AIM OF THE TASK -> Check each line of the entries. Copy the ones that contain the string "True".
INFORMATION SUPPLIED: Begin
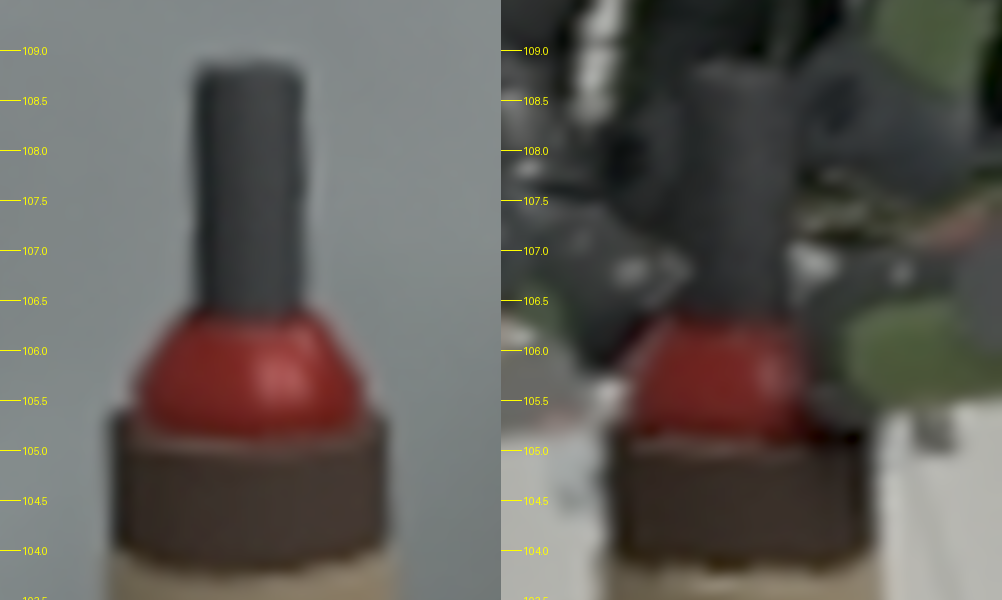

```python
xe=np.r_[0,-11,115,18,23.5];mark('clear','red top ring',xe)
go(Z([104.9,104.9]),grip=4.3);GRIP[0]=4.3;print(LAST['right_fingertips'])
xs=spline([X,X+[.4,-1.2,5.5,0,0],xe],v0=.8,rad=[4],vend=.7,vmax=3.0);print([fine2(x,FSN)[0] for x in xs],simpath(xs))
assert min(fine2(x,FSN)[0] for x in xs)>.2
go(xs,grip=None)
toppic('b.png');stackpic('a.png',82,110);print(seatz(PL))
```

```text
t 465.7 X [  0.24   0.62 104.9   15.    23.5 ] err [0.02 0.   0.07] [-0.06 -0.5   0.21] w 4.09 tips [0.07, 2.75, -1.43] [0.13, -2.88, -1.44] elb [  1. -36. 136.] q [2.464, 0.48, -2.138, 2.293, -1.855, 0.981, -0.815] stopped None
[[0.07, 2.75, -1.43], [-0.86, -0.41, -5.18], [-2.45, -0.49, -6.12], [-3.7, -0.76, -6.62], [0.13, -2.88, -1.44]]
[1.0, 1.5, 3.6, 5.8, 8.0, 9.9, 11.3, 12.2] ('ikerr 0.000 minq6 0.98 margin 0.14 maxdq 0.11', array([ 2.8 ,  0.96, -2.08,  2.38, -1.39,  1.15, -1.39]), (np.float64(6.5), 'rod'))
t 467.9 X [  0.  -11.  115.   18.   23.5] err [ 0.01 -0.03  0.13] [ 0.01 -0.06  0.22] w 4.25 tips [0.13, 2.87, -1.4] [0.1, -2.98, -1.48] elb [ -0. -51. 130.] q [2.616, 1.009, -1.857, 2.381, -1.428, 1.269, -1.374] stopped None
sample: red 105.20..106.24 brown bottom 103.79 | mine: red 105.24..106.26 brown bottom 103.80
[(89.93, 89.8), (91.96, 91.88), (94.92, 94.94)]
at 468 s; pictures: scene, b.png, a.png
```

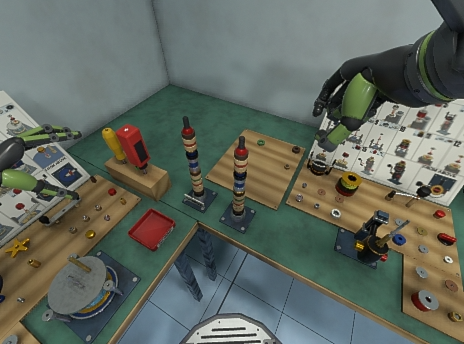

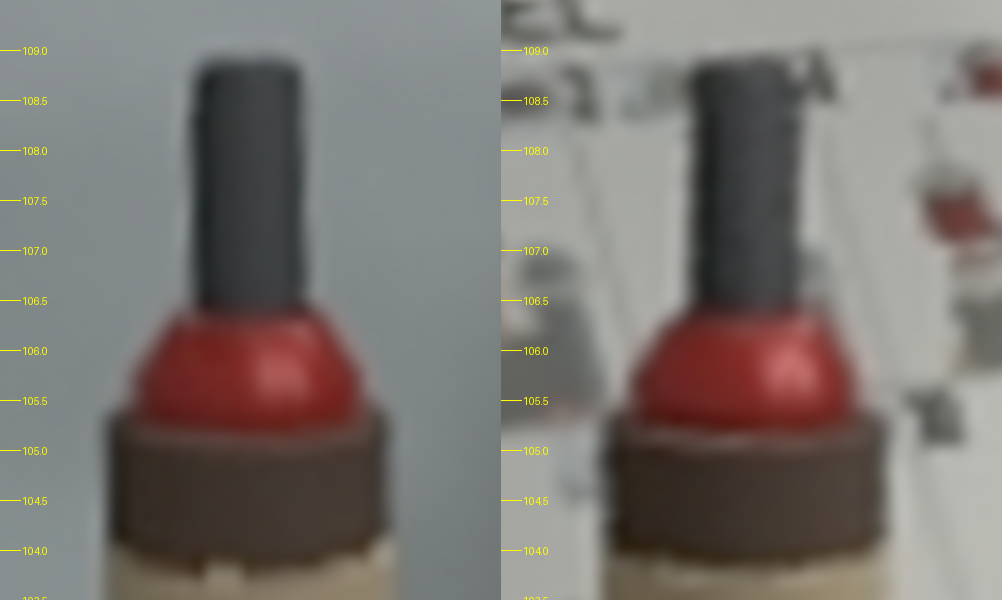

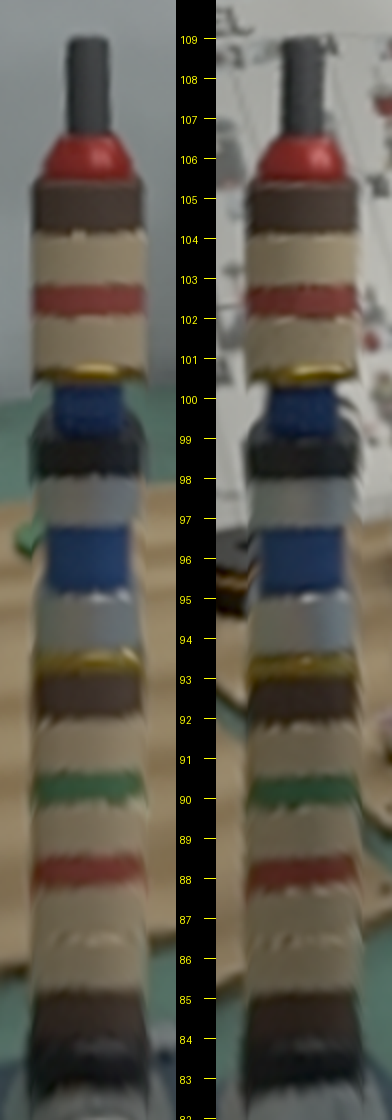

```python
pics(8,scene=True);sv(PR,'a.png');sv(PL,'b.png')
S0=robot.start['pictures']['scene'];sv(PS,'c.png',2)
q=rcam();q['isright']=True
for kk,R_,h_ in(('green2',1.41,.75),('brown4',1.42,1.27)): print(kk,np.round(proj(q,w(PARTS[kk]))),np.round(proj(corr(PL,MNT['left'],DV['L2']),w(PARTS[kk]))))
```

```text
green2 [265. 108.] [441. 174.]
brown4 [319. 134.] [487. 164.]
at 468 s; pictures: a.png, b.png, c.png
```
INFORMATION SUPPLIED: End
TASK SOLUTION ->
pics(8,scene=True);sv(PR,'a.png');sv(PL,'b.png')
q=rcam();q['isright']=True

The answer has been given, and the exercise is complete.